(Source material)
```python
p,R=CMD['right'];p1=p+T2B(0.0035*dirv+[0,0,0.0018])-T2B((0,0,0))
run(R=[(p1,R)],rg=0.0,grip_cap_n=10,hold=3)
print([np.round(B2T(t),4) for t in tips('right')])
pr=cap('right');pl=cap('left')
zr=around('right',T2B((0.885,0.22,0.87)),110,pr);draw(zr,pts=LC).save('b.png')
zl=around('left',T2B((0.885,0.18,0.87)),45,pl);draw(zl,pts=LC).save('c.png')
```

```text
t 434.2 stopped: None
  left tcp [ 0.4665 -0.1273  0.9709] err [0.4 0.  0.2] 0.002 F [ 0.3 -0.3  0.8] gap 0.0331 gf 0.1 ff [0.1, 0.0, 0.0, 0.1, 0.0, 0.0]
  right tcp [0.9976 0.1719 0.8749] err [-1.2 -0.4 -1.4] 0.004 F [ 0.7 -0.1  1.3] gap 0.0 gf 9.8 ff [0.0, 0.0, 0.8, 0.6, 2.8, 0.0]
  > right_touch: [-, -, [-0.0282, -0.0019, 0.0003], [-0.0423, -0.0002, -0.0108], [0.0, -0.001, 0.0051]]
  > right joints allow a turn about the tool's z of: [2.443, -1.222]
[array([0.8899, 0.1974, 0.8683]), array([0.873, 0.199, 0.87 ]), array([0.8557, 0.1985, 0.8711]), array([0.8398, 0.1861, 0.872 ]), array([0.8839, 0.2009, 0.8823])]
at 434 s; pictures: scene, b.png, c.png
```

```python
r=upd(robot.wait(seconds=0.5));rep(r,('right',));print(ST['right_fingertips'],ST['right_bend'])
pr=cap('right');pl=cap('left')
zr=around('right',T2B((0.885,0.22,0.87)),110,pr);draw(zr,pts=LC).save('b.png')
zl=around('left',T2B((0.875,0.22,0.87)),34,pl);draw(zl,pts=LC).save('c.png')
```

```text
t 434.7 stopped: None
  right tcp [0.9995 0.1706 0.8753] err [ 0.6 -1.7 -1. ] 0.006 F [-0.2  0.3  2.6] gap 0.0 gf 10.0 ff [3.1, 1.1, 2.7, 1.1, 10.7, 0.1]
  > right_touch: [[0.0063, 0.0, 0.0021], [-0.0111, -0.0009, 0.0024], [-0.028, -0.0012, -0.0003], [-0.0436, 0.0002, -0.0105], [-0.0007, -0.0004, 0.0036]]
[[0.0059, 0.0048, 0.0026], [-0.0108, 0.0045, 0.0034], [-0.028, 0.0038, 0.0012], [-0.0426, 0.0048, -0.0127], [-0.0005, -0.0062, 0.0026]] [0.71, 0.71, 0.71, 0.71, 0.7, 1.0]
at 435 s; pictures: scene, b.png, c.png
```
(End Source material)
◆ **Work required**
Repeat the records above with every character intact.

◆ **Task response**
```python
p,R=CMD['right'];p1=p+T2B(0.0035*dirv+[0,0,0.0018])-T2B((0,0,0))
run(R=[(p1,R)],rg=0.0,grip_cap_n=10,hold=3)
print([np.round(B2T(t),4) for t in tips('right')])
pr=cap('right');pl=cap('left')
zr=around('right',T2B((0.885,0.22,0.87)),110,pr);draw(zr,pts=LC).save('b.png')
zl=around('left',T2B((0.885,0.18,0.87)),45,pl);draw(zl,pts=LC).save('c.png')
```

```text
t 434.2 stopped: None
  left tcp [ 0.4665 -0.1273  0.9709] err [0.4 0.  0.2] 0.002 F [ 0.3 -0.3  0.8] gap 0.0331 gf 0.1 ff [0.1, 0.0, 0.0, 0.1, 0.0, 0.0]
  right tcp [0.9976 0.1719 0.8749] err [-1.2 -0.4 -1.4] 0.004 F [ 0.7 -0.1  1.3] gap 0.0 gf 9.8 ff [0.0, 0.0, 0.8, 0.6, 2.8, 0.0]
  > right_touch: [-, -, [-0.0282, -0.0019, 0.0003], [-0.0423, -0.0002, -0.0108], [0.0, -0.001, 0.0051]]
  > right joints allow a turn about the tool's z of: [2.443, -1.222]
[array([0.8899, 0.1974, 0.8683]), array([0.873, 0.199, 0.87 ]), array([0.8557, 0.1985, 0.8711]), array([0.8398, 0.1861, 0.872 ]), array([0.8839, 0.2009, 0.8823])]
at 434 s; pictures: scene, b.png, c.png
```

```python
r=upd(robot.wait(seconds=0.5));rep(r,('right',));print(ST['right_fingertips'],ST['right_bend'])
pr=cap('right');pl=cap('left')
zr=around('right',T2B((0.885,0.22,0.87)),110,pr);draw(zr,pts=LC).save('b.png')
zl=around('left',T2B((0.875,0.22,0.87)),34,pl);draw(zl,pts=LC).save('c.png')
```

```text
t 434.7 stopped: None
  right tcp [0.9995 0.1706 0.8753] err [ 0.6 -1.7 -1. ] 0.006 F [-0.2  0.3  2.6] gap 0.0 gf 10.0 ff [3.1, 1.1, 2.7, 1.1, 10.7, 0.1]
  > right_touch: [[0.0063, 0.0, 0.0021], [-0.0111, -0.0009, 0.0024], [-0.028, -0.0012, -0.0003], [-0.0436, 0.0002, -0.0105], [-0.0007, -0.0004, 0.0036]]
[[0.0059, 0.0048, 0.0026], [-0.0108, 0.0045, 0.0034], [-0.028, 0.0038, 0.0012], [-0.0426, 0.0048, -0.0127], [-0.0005, -0.0062, 0.0026]] [0.71, 0.71, 0.71, 0.71, 0.7, 1.0]
at 435 s; pictures: scene, b.png, c.png
```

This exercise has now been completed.